Btw, muka lo kenapa, Ka? Lo habis berantem?” Anes merasa skeptis. Setahunya, Dzaka paling anti dan sangat menghindari masalah adu jontos, perkelahian, demo, apalagi tawuran.

OH! Apa Dzaka sebenarnya hanya pura-pura saja? Jangan-jangan Dzaka sebenarnya adalah ketua mafia atau ketua geng besar seperti banyak cerita di wattpad—

“Lo gak usah mikir aneh-aneh deh, cewek gila.” Dzaka lebih dahulu menyela, menghentikan imaji liar pacarnya yang tidak terkendali.

“Kok, lo bisa tahu, sih?”

“Keliatan semua dari muka lo.” Dzaka menoyor kepala Anes. “Abisin makan siang gih, cepetan. Keburu bel, Lo makan kaya bangsawan kerajaan eropa aja.” Dzaka kembali mengomel seperti ibu-ibu.
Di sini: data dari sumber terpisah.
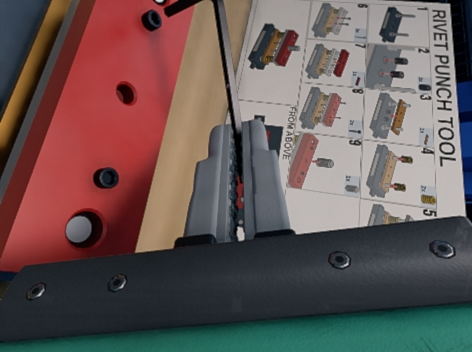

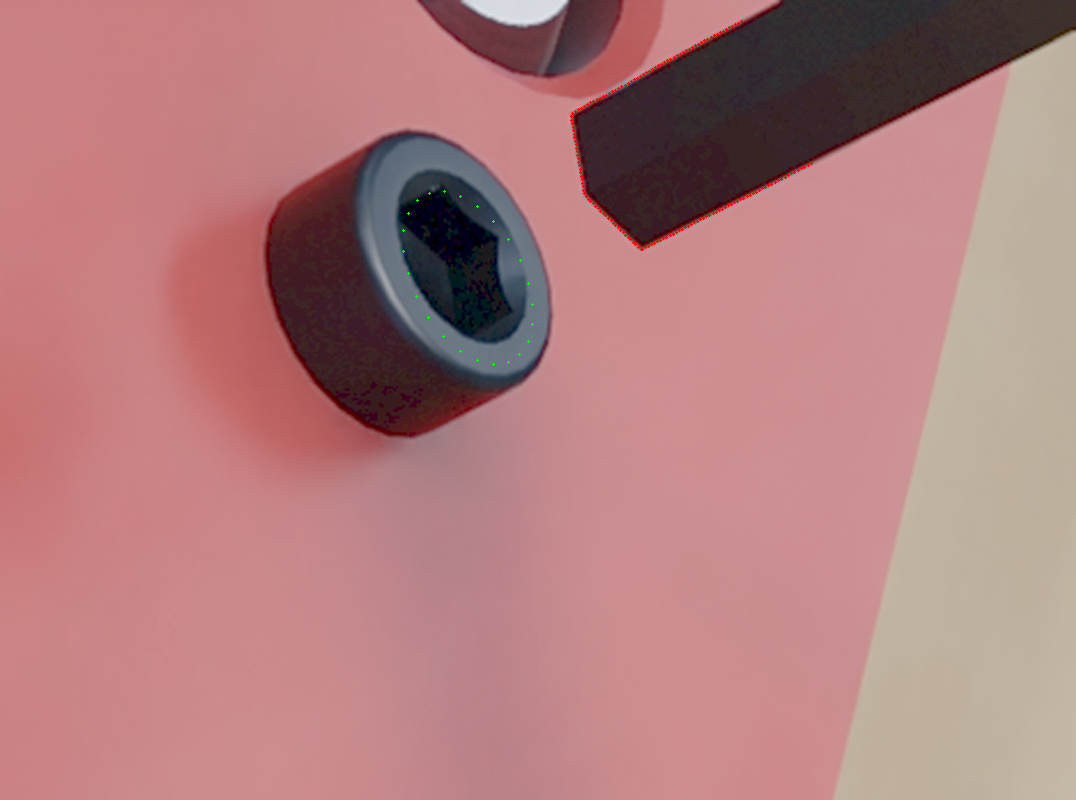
Membuat Anes mencibir, tapi ketika gadis manis itu hampir memasukan beberapa suapan terakhir ke dalam mulutnya, gerakan Anes terhenti. Sendok itu masih mengambang di depan wajah, sedangkan mata Anes malah terpaku pada objek di belakang Dzaka.

Si bocil itu! Anak cengeng dengan kepang dua yang tadi Anes temui di lampu merah dan main kejar-kejaran ada di sana! Mata Anes terbelalak karena si bocil dengan wajah dekil yang masih ingusan itu malah menatapnya dengan senyuman sinis. Penuh akan rasa kemenangan.
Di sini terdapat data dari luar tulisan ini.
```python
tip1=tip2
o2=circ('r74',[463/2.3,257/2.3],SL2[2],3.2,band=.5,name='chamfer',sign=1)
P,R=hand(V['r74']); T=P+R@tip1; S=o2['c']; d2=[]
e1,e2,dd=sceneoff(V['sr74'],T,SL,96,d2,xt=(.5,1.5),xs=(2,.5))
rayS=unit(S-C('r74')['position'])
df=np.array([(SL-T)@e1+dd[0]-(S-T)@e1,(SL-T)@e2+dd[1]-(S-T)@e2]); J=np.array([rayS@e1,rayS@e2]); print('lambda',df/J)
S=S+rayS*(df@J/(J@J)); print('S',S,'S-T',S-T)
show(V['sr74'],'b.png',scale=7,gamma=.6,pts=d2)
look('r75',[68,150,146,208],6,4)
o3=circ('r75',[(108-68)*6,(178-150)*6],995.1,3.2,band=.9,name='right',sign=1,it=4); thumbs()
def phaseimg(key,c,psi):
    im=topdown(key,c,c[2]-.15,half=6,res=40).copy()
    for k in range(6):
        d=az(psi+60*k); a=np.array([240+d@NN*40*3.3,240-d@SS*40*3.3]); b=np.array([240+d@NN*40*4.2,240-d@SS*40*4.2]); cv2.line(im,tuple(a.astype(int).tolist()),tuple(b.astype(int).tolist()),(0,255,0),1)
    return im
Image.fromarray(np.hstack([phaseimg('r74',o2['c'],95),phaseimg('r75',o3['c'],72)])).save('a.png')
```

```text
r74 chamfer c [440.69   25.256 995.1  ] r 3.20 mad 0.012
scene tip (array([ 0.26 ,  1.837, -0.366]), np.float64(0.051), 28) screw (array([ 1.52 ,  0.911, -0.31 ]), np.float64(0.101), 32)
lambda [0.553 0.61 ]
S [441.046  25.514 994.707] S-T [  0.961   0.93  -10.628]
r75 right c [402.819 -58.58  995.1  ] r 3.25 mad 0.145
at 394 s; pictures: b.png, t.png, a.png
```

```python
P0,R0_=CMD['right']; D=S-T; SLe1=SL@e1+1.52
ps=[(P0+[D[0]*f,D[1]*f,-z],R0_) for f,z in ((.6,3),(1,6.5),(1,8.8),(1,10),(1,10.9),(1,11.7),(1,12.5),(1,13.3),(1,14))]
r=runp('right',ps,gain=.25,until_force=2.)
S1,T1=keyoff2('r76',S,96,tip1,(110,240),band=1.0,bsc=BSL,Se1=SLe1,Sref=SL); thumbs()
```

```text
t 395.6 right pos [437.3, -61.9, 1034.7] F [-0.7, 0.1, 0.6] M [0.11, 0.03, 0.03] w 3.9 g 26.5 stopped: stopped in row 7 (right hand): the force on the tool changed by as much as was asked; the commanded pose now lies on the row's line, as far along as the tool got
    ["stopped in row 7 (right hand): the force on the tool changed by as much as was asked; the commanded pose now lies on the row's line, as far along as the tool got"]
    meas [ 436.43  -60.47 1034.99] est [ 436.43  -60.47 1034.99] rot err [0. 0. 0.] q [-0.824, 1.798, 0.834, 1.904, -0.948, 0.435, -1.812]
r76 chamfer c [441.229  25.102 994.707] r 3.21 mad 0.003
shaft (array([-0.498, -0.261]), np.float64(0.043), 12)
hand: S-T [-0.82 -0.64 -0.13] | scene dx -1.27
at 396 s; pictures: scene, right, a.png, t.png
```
Menurut kalian karena apa?

Itu adalah karena si bocil kepang dua tadi tengah duduk mesra bersama pujaan hatinya—yang juga masih belia. Tampak anak kecil di depan si kepang dua tadi berpakaian lebih rapi dan terkesan keren, bisa dibilang tampan lah.
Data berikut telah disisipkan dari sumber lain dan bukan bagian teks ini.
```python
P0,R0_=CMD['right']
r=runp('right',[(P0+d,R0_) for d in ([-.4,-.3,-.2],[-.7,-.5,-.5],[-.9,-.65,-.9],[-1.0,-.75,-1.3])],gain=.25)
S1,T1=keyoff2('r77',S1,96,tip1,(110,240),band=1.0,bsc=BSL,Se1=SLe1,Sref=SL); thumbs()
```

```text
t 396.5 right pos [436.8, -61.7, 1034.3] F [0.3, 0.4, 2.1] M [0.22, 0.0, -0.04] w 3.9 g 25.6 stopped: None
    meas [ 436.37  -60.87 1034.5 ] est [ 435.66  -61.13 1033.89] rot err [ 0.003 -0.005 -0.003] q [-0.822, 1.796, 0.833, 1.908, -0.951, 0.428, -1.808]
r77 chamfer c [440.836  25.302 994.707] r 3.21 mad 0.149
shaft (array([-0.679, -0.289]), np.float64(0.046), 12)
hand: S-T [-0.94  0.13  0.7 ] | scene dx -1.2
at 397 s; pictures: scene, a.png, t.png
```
Dan pacar si kepang dua itu sangat romantis. Dia menyuapi si kepang dua sambil tersenyum ramah. Dia juga mengusap pinggiran mulut si kepang dua dengan sangat lembut, karena makan berantakan. Bahkan, sesekali dia mencubit gemas pipi gembul si kepang dua.

Si kepang dua tadi menatap Anes seolah berkata, “Aku lah pemenangnya.”

Hal tersebut membuat Anes geram bukan main. Masalahnya Dzaka tidak seromantis itu terhadap dirinya! Mereka malah lebih sering bertengkar dari pada melakukan hal-hal seperti pasangan pada umumnya.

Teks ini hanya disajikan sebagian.